Case report: A 23-year-old woman was admitted to emergency department with muscular weakness of the lower extremities. She also presented to weight loss, increased appetite, and heat intolerance for the last 2 months. She denied any previous disease history or medication. In physical examination, her thyroid gland was minimal enlarged diffusely and non tender. In neurologic examination, there was symmetric flaccid paralysis with areflexia and impaired sensation in the lower extremities. Fasciculations, myoclonus and muscular atrophy were not observed. Cranial nerves were intact. ENMG and cranial MR were normal. Lumbar puncture was applied. Cerebrospinal fluids pressure and other related studies were normal.
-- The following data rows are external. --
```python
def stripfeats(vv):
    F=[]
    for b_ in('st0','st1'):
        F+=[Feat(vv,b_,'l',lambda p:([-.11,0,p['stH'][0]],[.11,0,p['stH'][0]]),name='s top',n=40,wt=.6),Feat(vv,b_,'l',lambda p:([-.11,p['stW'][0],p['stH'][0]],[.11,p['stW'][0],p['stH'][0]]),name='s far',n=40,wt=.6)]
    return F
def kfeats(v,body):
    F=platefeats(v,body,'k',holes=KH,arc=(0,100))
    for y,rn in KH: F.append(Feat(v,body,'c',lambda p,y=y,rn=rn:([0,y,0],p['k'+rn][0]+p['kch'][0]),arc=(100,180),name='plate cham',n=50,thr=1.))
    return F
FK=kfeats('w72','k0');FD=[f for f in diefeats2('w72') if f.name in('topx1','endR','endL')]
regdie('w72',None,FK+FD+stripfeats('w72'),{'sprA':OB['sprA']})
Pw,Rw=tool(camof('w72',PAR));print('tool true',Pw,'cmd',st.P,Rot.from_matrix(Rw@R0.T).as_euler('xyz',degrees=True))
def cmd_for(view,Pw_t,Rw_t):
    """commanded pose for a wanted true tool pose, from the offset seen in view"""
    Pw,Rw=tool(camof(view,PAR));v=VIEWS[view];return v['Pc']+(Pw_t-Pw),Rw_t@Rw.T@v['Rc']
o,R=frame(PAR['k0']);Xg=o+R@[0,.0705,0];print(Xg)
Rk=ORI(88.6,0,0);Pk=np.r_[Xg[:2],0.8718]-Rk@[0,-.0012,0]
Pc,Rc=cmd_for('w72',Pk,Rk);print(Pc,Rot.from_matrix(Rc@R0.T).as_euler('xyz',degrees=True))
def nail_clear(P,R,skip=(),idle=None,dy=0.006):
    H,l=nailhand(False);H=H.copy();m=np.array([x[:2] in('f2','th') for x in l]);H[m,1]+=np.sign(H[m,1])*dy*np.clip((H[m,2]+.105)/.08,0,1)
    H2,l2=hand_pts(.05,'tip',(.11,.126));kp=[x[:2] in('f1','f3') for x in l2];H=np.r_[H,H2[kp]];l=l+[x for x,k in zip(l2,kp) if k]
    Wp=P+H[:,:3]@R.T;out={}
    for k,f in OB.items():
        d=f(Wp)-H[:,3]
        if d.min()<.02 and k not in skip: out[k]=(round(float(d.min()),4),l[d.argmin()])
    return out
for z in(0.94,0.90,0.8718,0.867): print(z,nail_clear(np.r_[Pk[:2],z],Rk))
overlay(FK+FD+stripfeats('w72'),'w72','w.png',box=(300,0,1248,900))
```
Laboratory studies revealed normal renal and hepatic function. Serum potassium 4.6 mmol/l (3.6–5 mmol/l) was. The thyroid function tests revealed a decreased level of TSH, an elevated level of fT4, and fT3. The thyroglobuline antibody and microsomal antibody test were negative. Thyroid ultrasonography revealed chronic thyroiditis. I-131 uptake was 2% in 4 h (normal: 15–25%), and 1% in 24 h (normal: 25–35%). The diagnosis was non-autoimmune thyroiditis accompanied by TNPP. Propranolol at a dose 20 mg four times per day was given to control of symptoms of hyperthyroidism. The paralysis completely improved without potassium supplementation.

Conclusion: Periodic paralysis can present with initial symptoms of thyrotoxicosis associated with normokalemia. Thyroid function should be evaluated in patients presenting with muscle weakness, normal potassium concentrations and thyrotoxic symptoms to avoid inappropriate management and missing a curable form of paralysis.